Touhami and de Taillac have roped in some of the biggest stars of the fragrance world to help them in their task. 

The pair, founders of the Officine Universelle Buly perfumerie, were also asked to pair fragrances with works such as the ‘Grande Odalisque’ and ‘The Valpincon Bather’ as well as Gainsborough’s ‘Conversation in a Park’. 

Not included: Mona Lisa (pictured), the Louvre's most famous work, will not have its own fragrance

Not included: Mona Lisa (pictured), the Louvre’s most famous work, will not have its own fragrance 

Also among the paintings chosen is Fragonard’s ‘The Bolt’, the famous seduction scene that some feminists critics now say raises questions of consent.

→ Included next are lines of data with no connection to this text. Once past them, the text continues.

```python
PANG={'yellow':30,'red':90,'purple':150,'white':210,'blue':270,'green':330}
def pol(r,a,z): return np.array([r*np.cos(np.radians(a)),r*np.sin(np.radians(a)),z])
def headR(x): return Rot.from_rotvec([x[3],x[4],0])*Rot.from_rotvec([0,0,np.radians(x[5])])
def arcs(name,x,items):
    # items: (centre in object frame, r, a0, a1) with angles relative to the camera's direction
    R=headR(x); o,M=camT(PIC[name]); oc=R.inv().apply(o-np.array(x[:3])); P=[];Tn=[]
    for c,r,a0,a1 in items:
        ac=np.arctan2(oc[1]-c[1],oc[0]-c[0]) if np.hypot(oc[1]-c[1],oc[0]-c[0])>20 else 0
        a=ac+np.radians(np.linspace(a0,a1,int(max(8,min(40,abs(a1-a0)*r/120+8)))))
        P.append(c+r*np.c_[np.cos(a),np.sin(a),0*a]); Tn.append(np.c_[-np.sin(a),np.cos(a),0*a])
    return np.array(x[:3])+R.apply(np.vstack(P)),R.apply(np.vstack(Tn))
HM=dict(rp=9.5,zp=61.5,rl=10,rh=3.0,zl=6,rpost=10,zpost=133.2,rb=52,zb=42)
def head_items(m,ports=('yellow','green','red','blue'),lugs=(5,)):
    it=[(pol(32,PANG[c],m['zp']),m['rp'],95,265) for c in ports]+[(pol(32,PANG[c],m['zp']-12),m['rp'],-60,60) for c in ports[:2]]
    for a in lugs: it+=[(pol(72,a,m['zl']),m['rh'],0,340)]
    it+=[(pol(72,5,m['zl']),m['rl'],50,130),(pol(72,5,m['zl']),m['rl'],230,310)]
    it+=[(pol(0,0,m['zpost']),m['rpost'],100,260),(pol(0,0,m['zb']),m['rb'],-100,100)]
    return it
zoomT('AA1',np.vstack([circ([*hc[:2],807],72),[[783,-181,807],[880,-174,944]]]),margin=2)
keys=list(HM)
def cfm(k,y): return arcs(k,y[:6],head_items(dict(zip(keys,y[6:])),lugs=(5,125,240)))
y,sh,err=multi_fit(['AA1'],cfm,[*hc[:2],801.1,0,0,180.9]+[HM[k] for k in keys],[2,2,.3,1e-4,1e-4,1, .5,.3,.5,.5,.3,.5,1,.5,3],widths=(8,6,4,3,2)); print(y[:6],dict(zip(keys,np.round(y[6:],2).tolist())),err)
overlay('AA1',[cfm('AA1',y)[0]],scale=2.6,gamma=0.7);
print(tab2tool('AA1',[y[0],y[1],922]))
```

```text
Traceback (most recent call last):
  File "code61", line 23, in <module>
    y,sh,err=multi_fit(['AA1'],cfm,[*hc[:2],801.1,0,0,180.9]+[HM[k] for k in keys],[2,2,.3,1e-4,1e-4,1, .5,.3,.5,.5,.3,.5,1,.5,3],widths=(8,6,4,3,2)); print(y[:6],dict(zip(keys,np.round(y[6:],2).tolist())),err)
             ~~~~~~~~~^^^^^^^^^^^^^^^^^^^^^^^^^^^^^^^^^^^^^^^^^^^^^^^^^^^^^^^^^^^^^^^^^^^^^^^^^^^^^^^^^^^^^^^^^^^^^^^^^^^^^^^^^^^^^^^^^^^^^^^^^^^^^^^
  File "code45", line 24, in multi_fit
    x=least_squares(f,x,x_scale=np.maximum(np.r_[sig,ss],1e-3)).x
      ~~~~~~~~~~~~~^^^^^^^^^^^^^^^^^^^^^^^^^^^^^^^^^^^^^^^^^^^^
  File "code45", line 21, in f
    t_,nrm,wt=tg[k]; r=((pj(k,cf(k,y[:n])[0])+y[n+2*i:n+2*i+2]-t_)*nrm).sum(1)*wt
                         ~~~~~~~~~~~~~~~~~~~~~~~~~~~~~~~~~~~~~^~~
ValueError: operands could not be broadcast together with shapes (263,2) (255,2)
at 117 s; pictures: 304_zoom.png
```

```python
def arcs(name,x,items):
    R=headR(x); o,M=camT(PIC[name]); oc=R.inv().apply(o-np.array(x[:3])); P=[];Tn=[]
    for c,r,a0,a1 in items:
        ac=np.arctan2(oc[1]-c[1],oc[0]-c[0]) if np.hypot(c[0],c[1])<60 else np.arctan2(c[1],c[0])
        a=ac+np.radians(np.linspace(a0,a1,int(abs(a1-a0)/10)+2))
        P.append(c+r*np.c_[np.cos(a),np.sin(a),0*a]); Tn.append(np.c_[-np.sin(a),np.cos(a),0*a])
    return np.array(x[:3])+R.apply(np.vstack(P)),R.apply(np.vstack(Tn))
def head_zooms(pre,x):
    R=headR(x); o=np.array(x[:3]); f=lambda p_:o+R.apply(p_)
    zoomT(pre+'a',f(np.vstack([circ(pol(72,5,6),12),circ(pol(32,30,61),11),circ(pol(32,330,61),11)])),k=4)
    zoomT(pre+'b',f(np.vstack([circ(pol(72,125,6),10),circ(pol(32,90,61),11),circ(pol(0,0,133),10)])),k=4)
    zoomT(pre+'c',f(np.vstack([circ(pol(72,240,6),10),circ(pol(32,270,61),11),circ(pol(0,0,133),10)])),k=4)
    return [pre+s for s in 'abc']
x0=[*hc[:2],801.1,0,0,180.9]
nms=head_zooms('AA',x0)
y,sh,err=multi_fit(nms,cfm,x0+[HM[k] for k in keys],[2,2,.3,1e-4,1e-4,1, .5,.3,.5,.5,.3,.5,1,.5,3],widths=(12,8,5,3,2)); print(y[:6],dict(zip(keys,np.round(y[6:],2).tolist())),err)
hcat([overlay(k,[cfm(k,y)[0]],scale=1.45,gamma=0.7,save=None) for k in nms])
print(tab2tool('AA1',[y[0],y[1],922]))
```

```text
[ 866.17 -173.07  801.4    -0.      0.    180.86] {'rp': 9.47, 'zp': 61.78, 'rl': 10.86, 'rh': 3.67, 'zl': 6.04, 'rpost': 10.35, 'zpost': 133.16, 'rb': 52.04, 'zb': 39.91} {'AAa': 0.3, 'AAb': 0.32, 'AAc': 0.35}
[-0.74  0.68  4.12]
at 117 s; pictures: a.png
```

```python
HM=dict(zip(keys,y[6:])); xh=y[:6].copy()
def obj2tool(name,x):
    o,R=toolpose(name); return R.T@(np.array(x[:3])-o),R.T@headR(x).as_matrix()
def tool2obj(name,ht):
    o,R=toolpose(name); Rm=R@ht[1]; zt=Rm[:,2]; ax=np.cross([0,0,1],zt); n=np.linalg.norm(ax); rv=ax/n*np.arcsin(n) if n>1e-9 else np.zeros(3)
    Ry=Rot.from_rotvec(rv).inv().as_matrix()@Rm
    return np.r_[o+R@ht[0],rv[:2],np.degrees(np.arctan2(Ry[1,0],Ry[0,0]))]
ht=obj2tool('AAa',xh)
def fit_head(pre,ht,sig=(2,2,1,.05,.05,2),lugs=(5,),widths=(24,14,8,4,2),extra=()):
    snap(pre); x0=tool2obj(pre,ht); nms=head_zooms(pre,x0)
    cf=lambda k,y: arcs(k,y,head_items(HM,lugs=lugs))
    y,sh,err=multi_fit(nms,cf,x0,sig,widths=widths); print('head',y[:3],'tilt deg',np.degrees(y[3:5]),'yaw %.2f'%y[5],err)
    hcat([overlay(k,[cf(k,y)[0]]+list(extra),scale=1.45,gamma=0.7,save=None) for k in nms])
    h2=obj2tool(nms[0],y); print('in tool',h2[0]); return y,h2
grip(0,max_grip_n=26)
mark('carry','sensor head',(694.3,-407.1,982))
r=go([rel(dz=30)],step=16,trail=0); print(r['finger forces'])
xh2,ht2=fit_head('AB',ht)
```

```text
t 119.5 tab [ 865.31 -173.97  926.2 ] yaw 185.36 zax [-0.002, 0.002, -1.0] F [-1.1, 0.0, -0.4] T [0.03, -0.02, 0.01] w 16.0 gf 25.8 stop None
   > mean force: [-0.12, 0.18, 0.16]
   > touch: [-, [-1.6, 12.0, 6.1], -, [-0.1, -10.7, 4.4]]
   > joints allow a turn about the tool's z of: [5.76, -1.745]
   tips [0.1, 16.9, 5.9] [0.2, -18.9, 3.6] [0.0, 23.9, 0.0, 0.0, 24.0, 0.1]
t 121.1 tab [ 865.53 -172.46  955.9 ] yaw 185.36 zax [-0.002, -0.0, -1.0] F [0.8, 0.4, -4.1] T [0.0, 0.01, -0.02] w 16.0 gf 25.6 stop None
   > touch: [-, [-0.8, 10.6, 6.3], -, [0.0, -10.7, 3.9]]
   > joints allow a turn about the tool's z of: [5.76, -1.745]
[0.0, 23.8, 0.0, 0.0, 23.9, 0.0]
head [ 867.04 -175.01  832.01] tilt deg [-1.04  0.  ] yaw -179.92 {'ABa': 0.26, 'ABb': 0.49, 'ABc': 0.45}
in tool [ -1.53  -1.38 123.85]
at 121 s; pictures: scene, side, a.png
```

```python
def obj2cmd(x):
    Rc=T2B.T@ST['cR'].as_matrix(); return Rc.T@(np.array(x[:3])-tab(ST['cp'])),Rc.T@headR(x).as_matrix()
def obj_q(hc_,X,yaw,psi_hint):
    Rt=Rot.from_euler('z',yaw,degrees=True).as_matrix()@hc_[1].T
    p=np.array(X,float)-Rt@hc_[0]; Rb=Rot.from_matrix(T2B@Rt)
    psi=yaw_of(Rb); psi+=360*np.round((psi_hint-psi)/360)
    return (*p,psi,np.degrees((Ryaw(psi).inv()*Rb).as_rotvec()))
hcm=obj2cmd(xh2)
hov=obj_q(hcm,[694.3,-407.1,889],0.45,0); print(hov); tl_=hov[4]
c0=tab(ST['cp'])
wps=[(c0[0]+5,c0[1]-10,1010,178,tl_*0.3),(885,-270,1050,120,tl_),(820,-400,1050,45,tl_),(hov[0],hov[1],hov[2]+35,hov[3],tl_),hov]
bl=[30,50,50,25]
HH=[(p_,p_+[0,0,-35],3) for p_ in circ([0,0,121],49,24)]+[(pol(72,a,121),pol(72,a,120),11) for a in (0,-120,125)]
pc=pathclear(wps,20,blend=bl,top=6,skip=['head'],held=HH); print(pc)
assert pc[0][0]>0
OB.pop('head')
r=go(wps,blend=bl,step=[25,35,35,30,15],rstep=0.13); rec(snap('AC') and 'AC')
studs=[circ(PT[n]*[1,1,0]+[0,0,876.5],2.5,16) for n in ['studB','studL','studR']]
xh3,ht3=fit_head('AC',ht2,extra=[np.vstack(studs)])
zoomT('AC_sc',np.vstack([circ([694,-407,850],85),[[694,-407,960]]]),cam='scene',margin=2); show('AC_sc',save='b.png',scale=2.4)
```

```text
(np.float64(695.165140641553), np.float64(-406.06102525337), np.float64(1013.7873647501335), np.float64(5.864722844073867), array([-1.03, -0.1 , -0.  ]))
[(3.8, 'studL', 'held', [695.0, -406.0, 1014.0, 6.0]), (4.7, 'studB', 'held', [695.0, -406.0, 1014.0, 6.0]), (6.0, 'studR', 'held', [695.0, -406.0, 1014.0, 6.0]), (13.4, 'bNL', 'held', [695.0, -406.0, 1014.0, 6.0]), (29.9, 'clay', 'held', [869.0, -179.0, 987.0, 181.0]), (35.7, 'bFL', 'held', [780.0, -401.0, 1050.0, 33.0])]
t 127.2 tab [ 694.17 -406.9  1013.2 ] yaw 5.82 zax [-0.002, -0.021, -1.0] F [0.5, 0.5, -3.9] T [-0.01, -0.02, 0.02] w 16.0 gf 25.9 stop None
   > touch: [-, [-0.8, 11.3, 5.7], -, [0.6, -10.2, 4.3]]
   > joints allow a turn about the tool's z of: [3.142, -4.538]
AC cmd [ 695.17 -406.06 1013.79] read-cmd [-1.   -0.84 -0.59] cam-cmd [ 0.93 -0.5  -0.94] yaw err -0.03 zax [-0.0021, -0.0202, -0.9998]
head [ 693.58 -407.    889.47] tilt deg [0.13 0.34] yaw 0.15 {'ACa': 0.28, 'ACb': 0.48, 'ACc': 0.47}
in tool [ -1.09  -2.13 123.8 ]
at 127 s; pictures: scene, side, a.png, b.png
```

They argue that the woman in the scene appears to be resisting the young man as he bolts shut the bedroom door. 

Touhami told AFP that he wanted to gather the very best noses for the job.

‘It is about adding an olfactory dimension to a visual experience. I chose eight parfumeurs, all stars and gave them 100-percent freedom, with no limit on their budgets,’ he added.

Dorothee Piot, who works for Robertet house in the French perfume capital of Grasse, chose Gainsborough’s 1745 masterpiece.

‘I wanted to create something fresh and delicate to go with their bucolic exterior scene,’ she said of the self-portrait of the artist with his wife Margaret in a Elysian English landscape.

‘I loved the candour and the grace of the two of them, so I came up with a perfume inspired by roses that have just come out surrounded by greenery,’ she told AFP.

Museum spokesman Adel Ziane said the idea of the perfumes was ‘to help wake all the senses of visitors as they view the work at the Louvre.

‘I think that the scents have a lot to say on the collections, particular the ancient works,’ he said.

The eight different fragrances will be uncorked and will also go on sale at a pop-up shop from July 3 until January next year. 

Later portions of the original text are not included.